There are many different loan modification programs available in order to change the terms of a mortgagor’s loan outside of the original terms of the contract. Often, these loan modification programs try to change at least one of these terms:
• Reducing the principal of the loan
• Reducing late fees or penalties
• Lengthening the term of the loan
• Reducing the interest rate of the loan
• Adjusting the floating rate calculations
• Changing the interest rate to a fixed rate from a floating rate
• Temporary postponing of payments
One of the loan modification programs available is the Homeowner Affordability & Stability Plan, which was set up under the Financial Stability Act of 2009. The purpose of the program is to help up to 8 million eligible homeowners that are at risk of foreclosure keep their homes. The program was created under the Financial Stability Act of 2009. In order to be eligible, a homeowner must meet these requirements:
• Their loan began before January 2009.
• They have an unpaid balance up to $729,750 (with higher limits for multi-family homes)
• The total of the payments must exceed 31% of the gross monthly household income. These payments include principal, interest, homeowner’s insurance, and property taxes.
• There is documentation and proof of income, a signed IRS 4506-T, and a signed affidavit of financial hardship.
• Property owner must live in the home.
• Lenders would receive incentives to provide loan modifications for at-risk borrowers who have not missed payments even when at imminent risk of default.
• The borrower must be at most 5% underwater.
• Loan modifications can only occur once and will only happen until the end of 2012.
With these loan modification programs, homeowners can help by:
• Share the reduction costs with the lender, potentially lowering the monthly payments down 31% debt to income ratio.
• Give servicers who provide loan modifications $1,000 for each modification along with incentives on still-performing loans of $1,000 annually.
• Reduce the principal for homeowners that make payments on time up to $1,000 per year for up to five years.

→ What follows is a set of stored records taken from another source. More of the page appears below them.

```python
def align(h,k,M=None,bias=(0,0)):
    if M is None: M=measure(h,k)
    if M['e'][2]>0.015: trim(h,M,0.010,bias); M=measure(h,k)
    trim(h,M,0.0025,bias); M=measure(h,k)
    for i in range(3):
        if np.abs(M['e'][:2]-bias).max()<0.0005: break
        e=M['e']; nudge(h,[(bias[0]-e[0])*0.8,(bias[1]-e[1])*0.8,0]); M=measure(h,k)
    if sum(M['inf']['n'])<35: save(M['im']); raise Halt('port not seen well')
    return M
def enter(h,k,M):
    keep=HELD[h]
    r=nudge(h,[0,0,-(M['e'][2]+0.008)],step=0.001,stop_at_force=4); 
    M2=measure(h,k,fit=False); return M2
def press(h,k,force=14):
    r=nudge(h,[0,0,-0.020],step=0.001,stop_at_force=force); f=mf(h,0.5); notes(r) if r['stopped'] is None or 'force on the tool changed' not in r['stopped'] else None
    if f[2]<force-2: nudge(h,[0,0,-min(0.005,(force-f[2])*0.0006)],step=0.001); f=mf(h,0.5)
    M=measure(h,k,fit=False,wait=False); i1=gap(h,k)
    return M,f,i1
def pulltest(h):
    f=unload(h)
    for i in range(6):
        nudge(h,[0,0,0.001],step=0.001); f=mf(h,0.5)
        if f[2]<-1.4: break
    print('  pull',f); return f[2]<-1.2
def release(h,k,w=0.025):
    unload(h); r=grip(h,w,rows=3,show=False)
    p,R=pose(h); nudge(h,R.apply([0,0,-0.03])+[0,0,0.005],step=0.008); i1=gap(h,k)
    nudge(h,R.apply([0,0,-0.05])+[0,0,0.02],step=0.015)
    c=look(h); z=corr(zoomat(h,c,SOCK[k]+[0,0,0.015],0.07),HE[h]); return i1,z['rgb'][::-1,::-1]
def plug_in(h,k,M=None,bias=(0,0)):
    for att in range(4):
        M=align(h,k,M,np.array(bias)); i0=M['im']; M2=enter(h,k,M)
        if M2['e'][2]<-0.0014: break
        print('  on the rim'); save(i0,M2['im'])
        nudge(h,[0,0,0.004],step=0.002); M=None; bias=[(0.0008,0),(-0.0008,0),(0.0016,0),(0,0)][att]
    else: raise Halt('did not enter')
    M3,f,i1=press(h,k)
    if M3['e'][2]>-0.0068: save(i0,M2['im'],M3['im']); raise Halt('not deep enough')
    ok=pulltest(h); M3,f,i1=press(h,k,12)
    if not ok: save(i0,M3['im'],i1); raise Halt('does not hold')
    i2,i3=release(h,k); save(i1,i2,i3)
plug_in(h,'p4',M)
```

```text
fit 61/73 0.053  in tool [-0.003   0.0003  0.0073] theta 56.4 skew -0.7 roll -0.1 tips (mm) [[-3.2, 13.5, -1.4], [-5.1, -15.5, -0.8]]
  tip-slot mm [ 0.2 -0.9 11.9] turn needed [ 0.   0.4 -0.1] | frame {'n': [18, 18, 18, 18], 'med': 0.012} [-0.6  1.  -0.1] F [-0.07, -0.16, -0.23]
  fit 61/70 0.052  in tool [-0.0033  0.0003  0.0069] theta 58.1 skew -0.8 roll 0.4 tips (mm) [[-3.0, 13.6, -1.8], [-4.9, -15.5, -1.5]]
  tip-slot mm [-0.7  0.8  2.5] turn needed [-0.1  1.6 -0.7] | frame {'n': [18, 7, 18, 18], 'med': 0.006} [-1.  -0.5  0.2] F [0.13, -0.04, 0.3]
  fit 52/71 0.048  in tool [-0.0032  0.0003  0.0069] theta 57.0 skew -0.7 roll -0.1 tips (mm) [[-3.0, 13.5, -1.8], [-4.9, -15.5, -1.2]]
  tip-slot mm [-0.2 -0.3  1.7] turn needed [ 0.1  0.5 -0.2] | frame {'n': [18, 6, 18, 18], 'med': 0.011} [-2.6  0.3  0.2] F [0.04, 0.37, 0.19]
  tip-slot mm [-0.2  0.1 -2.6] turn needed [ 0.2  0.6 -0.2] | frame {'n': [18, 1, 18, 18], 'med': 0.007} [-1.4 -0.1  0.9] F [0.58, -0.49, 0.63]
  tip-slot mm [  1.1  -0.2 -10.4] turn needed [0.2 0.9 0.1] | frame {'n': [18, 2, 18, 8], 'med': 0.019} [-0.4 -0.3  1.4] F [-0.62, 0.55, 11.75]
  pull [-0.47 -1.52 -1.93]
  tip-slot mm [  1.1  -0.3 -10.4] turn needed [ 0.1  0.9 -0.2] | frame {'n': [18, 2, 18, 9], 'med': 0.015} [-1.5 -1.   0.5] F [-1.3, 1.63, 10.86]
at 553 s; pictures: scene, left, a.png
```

• Create one-time bonus incentive payments of $1,500 to lender as well as $500 to servicers for loan modifications made while a borrower is not behind on payments.
• Create incentives for getting rid of additional liens on loans modified under this program.
There are also second lien loan modification programs that use a lender who has participated in the Home Affordable Modification Program. These loan modification programs do not necessarily offer a permanent modification with good terms, but are required to offer one. The requirements for eligibility are the same as the government loan modification programs.